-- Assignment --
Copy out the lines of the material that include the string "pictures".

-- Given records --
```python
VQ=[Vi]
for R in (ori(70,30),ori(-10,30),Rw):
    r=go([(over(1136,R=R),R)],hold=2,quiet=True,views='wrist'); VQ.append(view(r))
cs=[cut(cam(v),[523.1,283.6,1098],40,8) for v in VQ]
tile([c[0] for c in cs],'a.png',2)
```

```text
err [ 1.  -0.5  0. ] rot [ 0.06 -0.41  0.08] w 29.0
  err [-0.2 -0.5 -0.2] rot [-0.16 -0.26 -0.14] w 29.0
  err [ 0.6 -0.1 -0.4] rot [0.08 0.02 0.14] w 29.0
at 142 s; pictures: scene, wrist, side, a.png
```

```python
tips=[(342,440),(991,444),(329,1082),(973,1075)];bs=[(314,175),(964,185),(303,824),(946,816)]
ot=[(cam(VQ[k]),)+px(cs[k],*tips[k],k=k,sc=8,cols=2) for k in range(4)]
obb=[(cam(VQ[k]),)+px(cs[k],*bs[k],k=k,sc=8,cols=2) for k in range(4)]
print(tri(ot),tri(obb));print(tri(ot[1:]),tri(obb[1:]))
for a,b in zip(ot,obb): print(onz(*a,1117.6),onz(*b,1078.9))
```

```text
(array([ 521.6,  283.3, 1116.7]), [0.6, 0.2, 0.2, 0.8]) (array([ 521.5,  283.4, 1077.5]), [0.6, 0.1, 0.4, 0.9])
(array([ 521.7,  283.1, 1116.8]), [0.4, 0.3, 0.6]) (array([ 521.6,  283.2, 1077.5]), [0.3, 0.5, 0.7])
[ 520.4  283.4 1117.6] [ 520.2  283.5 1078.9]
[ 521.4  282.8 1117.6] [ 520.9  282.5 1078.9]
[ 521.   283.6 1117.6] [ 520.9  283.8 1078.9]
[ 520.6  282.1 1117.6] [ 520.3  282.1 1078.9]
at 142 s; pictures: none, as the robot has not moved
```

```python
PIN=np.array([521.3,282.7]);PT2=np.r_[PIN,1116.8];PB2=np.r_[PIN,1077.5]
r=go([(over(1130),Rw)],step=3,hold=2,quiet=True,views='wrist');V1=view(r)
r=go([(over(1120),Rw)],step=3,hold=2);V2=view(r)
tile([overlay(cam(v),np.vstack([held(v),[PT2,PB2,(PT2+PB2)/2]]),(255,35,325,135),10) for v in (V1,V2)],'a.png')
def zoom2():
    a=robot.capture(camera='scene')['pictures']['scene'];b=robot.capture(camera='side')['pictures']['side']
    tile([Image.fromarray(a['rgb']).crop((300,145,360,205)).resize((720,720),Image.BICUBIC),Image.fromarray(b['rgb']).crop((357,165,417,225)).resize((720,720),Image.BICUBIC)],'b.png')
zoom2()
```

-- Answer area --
at 142 s; pictures: scene, wrist, side, a.png
at 142 s; pictures: none, as the robot has not moved
    a=robot.capture(camera='scene')['pictures']['scene'];b=robot.capture(camera='side')['pictures']['side']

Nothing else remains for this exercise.